IMAGE: CNS photo/Paul Haring
By Junno Arocho Esteves
VATICAN CITY (CNS) — A
Chilean bishop acknowledged the damage inflicted on survivors of clerical sex
abuse and the mishandling of cases by church leaders in the country.
“I am not saying that
perhaps we have made mistakes. We have made mistakes,” said Bishop Juan
Ignacio Gonzalez Errazuriz of San Bernardo.
Bishop Gonzalez, along with
Auxiliary Bishop Fernando Ramos Perez of Santiago, met with journalists May 14
on the eve of a three-day meeting between Pope Francis and 34 Chilean bishops.
The bishops are
meeting at the Vatican May 15-17 to discuss with Pope Francis their handling of
clerical sex abuse allegations.
Echoing Pope Francis’ April
11 letter to the Chilean bishops, Bishop Ramos told journalists that the
bishops felt “pain and shame” for the abuses committed.
“Receiving information
that sexual abuses occurred in our community left many people in shock, because
it is something that is unacceptable, intolerable, unjustifiable from every
point of view,” Bishop Ramos said.
When asked whether they
intend to follow the pope’s lead and ask forgiveness of survivors, Bishop Ramos
said attending to the wounds inflicted upon “victims is a great, moral
imperative.”
“As Jesus said, we must
ask forgiveness seven times 70. We are completely willing to ask forgiveness,
but we also hope that forgiveness (can) be restorative,” he said.
Recently, three Chilean abuse
survivors who met with Pope Francis strongly criticized the bishops, accusing
them of misinforming the pope on the reality of sexual abuse in the country.
Pope Francis invited Juan
Carlos Cruz, Jose Andres Murillo and James Hamilton to stay at the Domus
Sanctae Marthae, the Vatican residence where he lives, and to meet with him
individually April 27-29. They met him again as a group April 30.
Briefing journalists May 2 on
their meeting with the pope, the survivors read a joint statement saying that
for “10 years we have been treated as enemies, because we fight against
sexual abuse and cover-up in the church.”

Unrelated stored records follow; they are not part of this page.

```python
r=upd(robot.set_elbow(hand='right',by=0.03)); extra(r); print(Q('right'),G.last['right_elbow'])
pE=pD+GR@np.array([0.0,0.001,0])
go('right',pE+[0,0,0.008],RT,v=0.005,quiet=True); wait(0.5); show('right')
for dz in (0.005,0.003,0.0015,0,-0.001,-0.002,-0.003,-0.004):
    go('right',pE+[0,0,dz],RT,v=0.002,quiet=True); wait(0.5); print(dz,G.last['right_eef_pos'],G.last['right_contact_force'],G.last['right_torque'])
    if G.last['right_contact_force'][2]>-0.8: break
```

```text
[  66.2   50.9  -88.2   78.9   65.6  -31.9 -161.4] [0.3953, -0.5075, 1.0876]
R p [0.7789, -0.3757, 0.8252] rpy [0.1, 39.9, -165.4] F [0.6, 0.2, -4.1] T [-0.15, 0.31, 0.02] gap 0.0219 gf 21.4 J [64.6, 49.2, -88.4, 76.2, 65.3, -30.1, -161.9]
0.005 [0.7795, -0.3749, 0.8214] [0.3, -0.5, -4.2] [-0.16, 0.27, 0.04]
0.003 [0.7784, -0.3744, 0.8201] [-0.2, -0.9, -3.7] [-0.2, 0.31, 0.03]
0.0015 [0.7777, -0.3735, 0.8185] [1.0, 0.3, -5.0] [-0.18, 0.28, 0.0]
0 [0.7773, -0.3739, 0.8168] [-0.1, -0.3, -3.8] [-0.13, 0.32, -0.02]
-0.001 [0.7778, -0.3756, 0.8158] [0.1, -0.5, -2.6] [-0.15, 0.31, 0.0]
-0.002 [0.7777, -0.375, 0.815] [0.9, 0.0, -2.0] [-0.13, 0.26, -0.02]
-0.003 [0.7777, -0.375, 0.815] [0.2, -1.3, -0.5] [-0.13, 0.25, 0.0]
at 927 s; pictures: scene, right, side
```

Cruz said he told the pope
how he was demonized by Cardinal Francisco Javier Errazuriz Ossa, retired
archbishop of Santiago, and his successor, Cardinal Riccardo Ezzati, in a
leaked email between the two prelates. Although media reports
initially reported Cardinal Errazuriz would not attend the meeting, he boarded
a plane May 13 from Santiago and landed in Rome.
Cruz said he told Pope Francis “how these
two men lacked respect toward a person, which was known because they did the
same to Jimmy (Hamilton) and Jose (Murillo). They called me a ‘serpent,’ they
called me everything. I told the Holy Father, and he said he was hurt,”
Cruz said.
When asked whether they also
received an apology from the bishops of Chile, Cruz said: “Pope Francis
asked forgiveness for himself and on behalf of the universal church. The
bishops of Chile don’t know how to ask for forgiveness.”
Bishop Gonzalez told
journalists that victims must remain at the center of the upcoming discussions.

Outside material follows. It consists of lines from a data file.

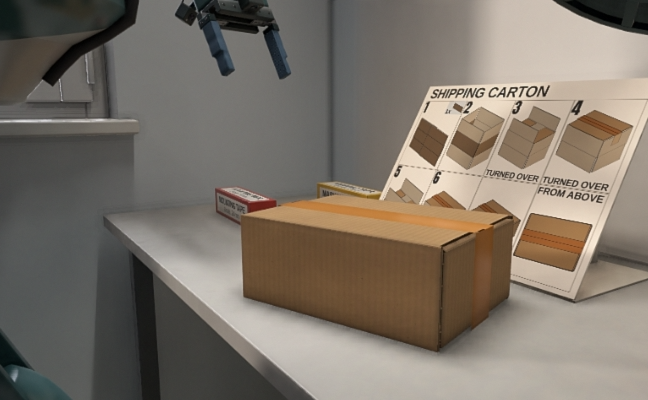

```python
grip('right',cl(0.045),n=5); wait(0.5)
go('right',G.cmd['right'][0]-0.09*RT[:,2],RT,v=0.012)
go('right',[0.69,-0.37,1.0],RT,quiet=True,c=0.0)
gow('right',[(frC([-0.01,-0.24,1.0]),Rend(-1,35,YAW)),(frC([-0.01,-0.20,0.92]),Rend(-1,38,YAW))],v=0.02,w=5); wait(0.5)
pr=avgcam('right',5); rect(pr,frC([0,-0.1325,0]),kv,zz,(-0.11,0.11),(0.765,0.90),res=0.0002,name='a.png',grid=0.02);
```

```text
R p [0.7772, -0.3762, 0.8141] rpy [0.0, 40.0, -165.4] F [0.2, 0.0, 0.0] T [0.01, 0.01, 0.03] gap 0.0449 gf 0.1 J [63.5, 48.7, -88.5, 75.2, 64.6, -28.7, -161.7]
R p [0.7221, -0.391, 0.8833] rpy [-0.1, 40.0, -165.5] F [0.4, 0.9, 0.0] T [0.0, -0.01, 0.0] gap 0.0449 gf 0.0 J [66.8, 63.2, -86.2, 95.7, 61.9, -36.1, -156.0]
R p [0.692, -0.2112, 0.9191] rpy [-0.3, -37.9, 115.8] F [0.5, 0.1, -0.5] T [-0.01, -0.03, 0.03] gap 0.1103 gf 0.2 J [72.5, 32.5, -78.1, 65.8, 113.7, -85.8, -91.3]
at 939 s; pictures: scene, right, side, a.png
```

He also said that he met with countless victims in his diocese and “knew
the survivors that met with the Holy Father.”
Shortly after the press
conference, Cruz tweeted: “I’ve never seen him before in my life. The
truth according to the bishops of Chile is very different from what we all have
lived.”
“My conclusion regarding
the press conference of the Chilean bishops — (Bishops) Ramos and Gonzalez —
is that they are great actors, who see a reality and a truth totally different
from what common people see, and they should return to the planet from where
they came,” Cruz said in a follow-up tweet.
Several Chilean bishops
arrived earlier in the day at Rome’s Fiumicino airport for the upcoming meeting
with Pope Francis.
Upon his arrival, Bishop
Christian Caro Cordero of Puerto Montt told journalists: “I wouldn’t say
that there is a church in crisis. I would say that there is a serious problem
that must be confronted, but not a church in crisis.”

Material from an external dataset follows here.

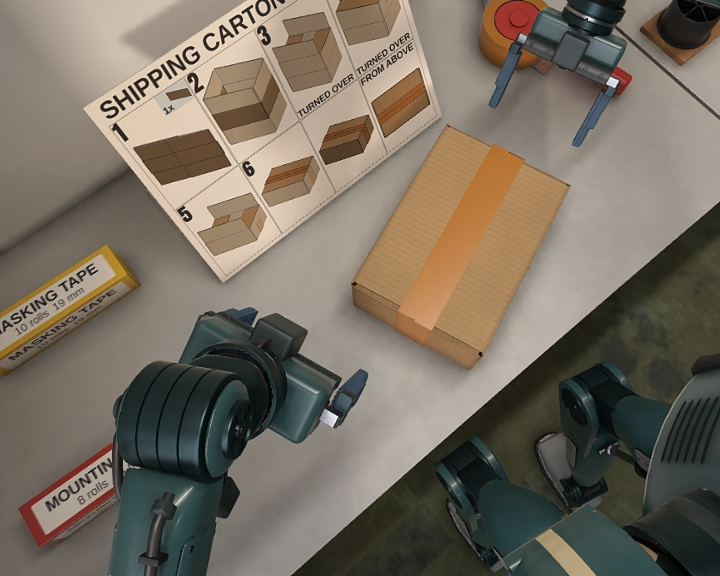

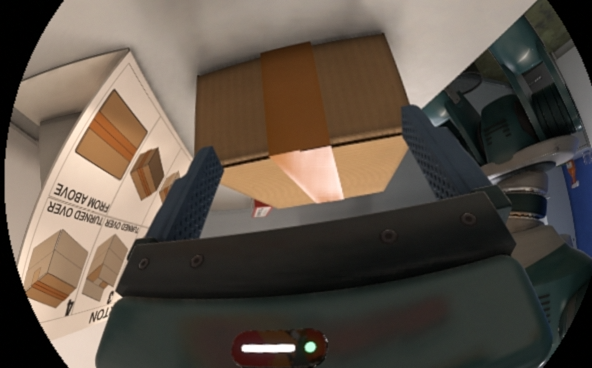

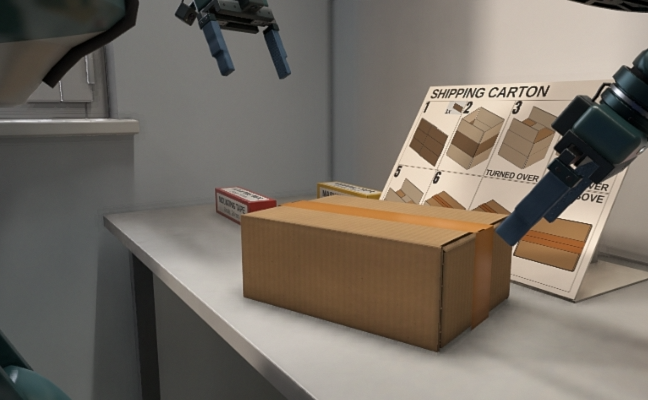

However, in a statement May
12, the Vatican press office said Pope Francis was concerned by the
“circumstances and extraordinary challenges posed by abuses of power —
sexual and of conscience — that have occurred in the last decades.”
The pope “considers it
necessary to profoundly examine the causes and consequences, as well as the
mechanisms that in some cases led to a cover-up and serious omissions regarding
the victims,” the Vatican said.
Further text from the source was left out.